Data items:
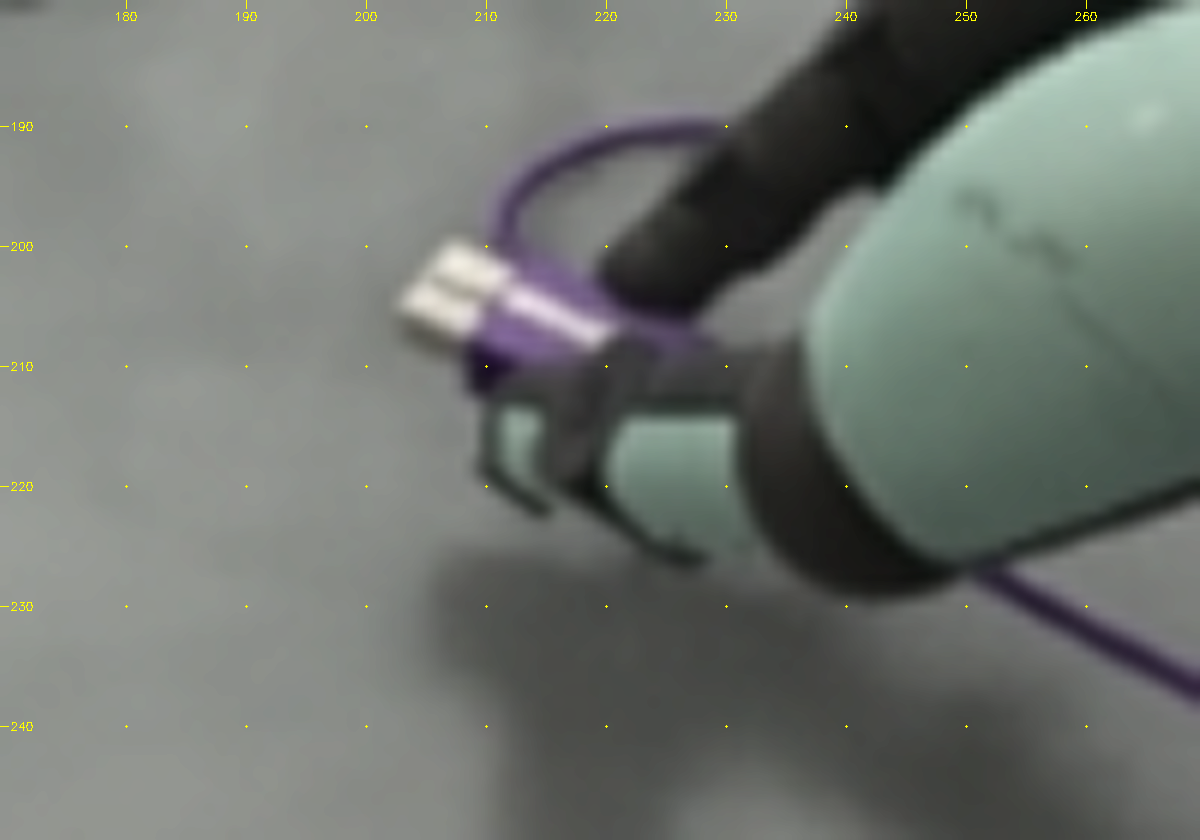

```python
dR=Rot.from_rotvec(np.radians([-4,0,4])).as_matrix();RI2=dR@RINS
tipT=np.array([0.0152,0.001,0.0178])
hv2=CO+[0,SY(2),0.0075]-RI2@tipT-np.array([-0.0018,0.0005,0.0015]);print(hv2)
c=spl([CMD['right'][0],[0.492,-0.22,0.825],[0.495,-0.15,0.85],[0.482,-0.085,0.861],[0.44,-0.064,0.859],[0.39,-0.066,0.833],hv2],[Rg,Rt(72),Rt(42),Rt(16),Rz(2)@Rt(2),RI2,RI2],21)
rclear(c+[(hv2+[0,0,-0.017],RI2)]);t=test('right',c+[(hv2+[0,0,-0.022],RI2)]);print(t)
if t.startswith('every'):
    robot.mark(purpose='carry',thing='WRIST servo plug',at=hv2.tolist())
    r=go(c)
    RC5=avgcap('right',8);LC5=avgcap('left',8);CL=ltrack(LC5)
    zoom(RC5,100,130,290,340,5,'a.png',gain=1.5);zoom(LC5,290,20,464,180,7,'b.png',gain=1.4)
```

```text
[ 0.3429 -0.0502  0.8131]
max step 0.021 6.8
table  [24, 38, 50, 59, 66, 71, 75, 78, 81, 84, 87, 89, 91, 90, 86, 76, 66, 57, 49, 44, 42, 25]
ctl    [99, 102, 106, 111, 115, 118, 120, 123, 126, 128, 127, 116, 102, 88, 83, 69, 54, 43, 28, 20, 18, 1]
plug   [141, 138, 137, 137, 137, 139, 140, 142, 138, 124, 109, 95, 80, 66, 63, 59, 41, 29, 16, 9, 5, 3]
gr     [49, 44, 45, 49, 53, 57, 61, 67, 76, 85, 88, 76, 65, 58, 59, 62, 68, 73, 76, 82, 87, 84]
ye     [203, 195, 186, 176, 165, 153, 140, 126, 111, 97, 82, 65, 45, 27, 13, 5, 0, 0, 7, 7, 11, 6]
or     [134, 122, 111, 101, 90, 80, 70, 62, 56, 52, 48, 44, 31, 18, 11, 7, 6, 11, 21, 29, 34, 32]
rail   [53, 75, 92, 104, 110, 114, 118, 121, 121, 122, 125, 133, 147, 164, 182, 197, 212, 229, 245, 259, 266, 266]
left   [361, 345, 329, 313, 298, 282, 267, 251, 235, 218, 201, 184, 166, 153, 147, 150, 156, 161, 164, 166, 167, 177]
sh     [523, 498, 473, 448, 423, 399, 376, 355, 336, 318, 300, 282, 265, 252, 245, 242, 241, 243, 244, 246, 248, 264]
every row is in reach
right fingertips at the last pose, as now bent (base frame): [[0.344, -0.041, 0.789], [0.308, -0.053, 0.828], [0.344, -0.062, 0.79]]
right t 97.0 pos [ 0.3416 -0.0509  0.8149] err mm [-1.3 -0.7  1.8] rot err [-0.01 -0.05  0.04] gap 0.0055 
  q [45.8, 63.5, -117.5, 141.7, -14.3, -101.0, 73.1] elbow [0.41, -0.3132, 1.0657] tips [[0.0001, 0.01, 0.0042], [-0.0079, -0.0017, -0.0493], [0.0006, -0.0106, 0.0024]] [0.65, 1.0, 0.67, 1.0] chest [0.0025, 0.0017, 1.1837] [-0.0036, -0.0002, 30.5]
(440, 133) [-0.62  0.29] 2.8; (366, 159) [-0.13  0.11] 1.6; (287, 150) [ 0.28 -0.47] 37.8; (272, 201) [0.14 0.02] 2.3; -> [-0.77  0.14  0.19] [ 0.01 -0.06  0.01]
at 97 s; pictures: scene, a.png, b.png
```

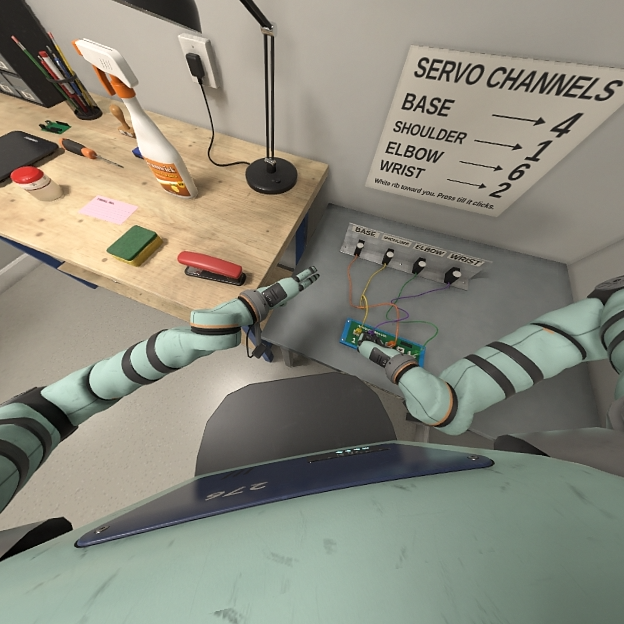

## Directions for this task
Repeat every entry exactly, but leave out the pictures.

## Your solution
```python
dR=Rot.from_rotvec(np.radians([-4,0,4])).as_matrix();RI2=dR@RINS
tipT=np.array([0.0152,0.001,0.0178])
hv2=CO+[0,SY(2),0.0075]-RI2@tipT-np.array([-0.0018,0.0005,0.0015]);print(hv2)
c=spl([CMD['right'][0],[0.492,-0.22,0.825],[0.495,-0.15,0.85],[0.482,-0.085,0.861],[0.44,-0.064,0.859],[0.39,-0.066,0.833],hv2],[Rg,Rt(72),Rt(42),Rt(16),Rz(2)@Rt(2),RI2,RI2],21)
rclear(c+[(hv2+[0,0,-0.017],RI2)]);t=test('right',c+[(hv2+[0,0,-0.022],RI2)]);print(t)
if t.startswith('every'):
    robot.mark(purpose='carry',thing='WRIST servo plug',at=hv2.tolist())
    r=go(c)
    RC5=avgcap('right',8);LC5=avgcap('left',8);CL=ltrack(LC5)
    zoom(RC5,100,130,290,340,5,'a.png',gain=1.5);zoom(LC5,290,20,464,180,7,'b.png',gain=1.4)
```

```text
[ 0.3429 -0.0502  0.8131]
max step 0.021 6.8
table  [24, 38, 50, 59, 66, 71, 75, 78, 81, 84, 87, 89, 91, 90, 86, 76, 66, 57, 49, 44, 42, 25]
ctl    [99, 102, 106, 111, 115, 118, 120, 123, 126, 128, 127, 116, 102, 88, 83, 69, 54, 43, 28, 20, 18, 1]
plug   [141, 138, 137, 137, 137, 139, 140, 142, 138, 124, 109, 95, 80, 66, 63, 59, 41, 29, 16, 9, 5, 3]
gr     [49, 44, 45, 49, 53, 57, 61, 67, 76, 85, 88, 76, 65, 58, 59, 62, 68, 73, 76, 82, 87, 84]
ye     [203, 195, 186, 176, 165, 153, 140, 126, 111, 97, 82, 65, 45, 27, 13, 5, 0, 0, 7, 7, 11, 6]
or     [134, 122, 111, 101, 90, 80, 70, 62, 56, 52, 48, 44, 31, 18, 11, 7, 6, 11, 21, 29, 34, 32]
rail   [53, 75, 92, 104, 110, 114, 118, 121, 121, 122, 125, 133, 147, 164, 182, 197, 212, 229, 245, 259, 266, 266]
left   [361, 345, 329, 313, 298, 282, 267, 251, 235, 218, 201, 184, 166, 153, 147, 150, 156, 161, 164, 166, 167, 177]
sh     [523, 498, 473, 448, 423, 399, 376, 355, 336, 318, 300, 282, 265, 252, 245, 242, 241, 243, 244, 246, 248, 264]
every row is in reach
right fingertips at the last pose, as now bent (base frame): [[0.344, -0.041, 0.789], [0.308, -0.053, 0.828], [0.344, -0.062, 0.79]]
right t 97.0 pos [ 0.3416 -0.0509  0.8149] err mm [-1.3 -0.7  1.8] rot err [-0.01 -0.05  0.04] gap 0.0055 
  q [45.8, 63.5, -117.5, 141.7, -14.3, -101.0, 73.1] elbow [0.41, -0.3132, 1.0657] tips [[0.0001, 0.01, 0.0042], [-0.0079, -0.0017, -0.0493], [0.0006, -0.0106, 0.0024]] [0.65, 1.0, 0.67, 1.0] chest [0.0025, 0.0017, 1.1837] [-0.0036, -0.0002, 30.5]
(440, 133) [-0.62  0.29] 2.8; (366, 159) [-0.13  0.11] 1.6; (287, 150) [ 0.28 -0.47] 37.8; (272, 201) [0.14 0.02] 2.3; -> [-0.77  0.14  0.19] [ 0.01 -0.06  0.01]
at 97 s; pictures: scene, a.png, b.png
```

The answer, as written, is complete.